この方式をグレンバーギーやミルトンダフなどが採用しています。
「エクスターナル・ヒーティング」は加熱に使われる熱交換の一種ですが、エネルギーの無駄がない”エコなシステム”として、他業種でも最近注目され始めました。
古い方式の良い所も取り入れつつ、日進月歩していくのがウイスキー の世界なのです。
関連するウイスキーコニサー資格認定試験問題をご紹介
ここまでいかがでしたか?ポットスチルについてご理解頂けたでしょうか?
知識をしっかり定着させるために、腕試しに、ウイスキーコニサー資格認定試験プロフェッショナルの問題を解いてみましょう!
ウイスキーコニサーとは
コニサーとは「鑑定家」の意味で、ウイスキー文化研究所が主宰する、ウイスキーに関するあらゆる知識、鑑定能力を問う資格認定制度です。

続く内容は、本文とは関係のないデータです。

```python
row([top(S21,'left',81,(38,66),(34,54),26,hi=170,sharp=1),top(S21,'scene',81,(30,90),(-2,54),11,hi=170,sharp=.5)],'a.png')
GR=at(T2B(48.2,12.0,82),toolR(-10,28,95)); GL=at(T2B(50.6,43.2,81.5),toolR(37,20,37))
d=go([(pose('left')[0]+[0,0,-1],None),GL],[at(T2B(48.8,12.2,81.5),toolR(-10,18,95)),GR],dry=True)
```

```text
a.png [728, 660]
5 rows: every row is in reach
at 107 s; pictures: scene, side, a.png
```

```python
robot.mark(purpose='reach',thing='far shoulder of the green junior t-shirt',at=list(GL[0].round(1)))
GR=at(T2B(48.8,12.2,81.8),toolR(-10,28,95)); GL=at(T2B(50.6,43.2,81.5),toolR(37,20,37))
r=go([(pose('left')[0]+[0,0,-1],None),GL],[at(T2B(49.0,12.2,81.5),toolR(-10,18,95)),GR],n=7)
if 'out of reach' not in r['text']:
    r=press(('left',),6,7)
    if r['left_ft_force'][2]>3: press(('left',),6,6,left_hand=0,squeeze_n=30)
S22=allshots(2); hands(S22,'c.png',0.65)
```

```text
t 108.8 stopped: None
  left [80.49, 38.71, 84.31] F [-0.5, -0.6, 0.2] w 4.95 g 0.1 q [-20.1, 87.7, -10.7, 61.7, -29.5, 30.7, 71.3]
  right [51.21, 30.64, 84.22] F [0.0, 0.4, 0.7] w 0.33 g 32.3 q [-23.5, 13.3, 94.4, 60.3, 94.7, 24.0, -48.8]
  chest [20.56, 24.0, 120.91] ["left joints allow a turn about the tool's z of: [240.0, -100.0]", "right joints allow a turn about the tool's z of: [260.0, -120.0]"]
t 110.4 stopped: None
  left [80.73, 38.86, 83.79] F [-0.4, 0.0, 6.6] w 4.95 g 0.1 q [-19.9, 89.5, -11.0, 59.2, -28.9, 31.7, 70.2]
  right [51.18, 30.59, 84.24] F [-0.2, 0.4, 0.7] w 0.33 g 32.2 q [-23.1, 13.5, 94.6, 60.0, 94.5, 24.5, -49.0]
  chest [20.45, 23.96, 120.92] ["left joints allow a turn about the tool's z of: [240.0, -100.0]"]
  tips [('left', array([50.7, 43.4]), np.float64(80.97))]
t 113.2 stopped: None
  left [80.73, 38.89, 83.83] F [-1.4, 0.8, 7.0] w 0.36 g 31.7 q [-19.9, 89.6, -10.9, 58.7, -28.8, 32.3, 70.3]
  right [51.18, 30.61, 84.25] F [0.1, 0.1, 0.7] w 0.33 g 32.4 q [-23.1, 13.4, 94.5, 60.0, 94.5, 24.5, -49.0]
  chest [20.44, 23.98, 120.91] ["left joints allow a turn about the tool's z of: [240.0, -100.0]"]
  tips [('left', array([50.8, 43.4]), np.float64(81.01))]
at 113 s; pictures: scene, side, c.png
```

資格には3段階あり、第一段階の「ウイスキーエキスパート」に始まり、「ウイスキープロフェッショナル」、そして最終段階の「マスター・オブ・ウイスキー」と段階を踏んで取得していきます。
ウイスキーコニサーとは
ウイスキーコニサー プロフェッショナル過去問題
【問】初留の役割について次の問いに答えなさい
A.再留釜には生じず、初留釜にだけ生じる反応は何か?その名称を答えなさい
B.Aより生じるミストの量をコントロールする事が重要であるが、その主たる理由は何か?
解答
A.泡沫相
B.ミストは、酵母から脂肪酸エステルやアミノ酸などが溶け出した泡が破裂する事によって生じます。これらには、本来蒸留されない高沸点成分や固形物も含まれています。
そのため、ミストの量をコントロールしないとこれらの成分まで留液に運ばれます。
よってこれらの成分の挙動に注意を払う必要があるのです。
詳しくは、「サイトグラス」の項をご覧ください!
まとめ
いかがでしたか?
ポットスチルには多くの工夫が施されている事がお分かり頂けたと思います。
その形状は、美しさは勿論、どんなタイプのウイスキーを造ろうとしているかという、造り手のメッセージが込められています。
是非、蒸留所へ見学に行かれる際やウイスキーを購入される際に参考にしてみて下さい!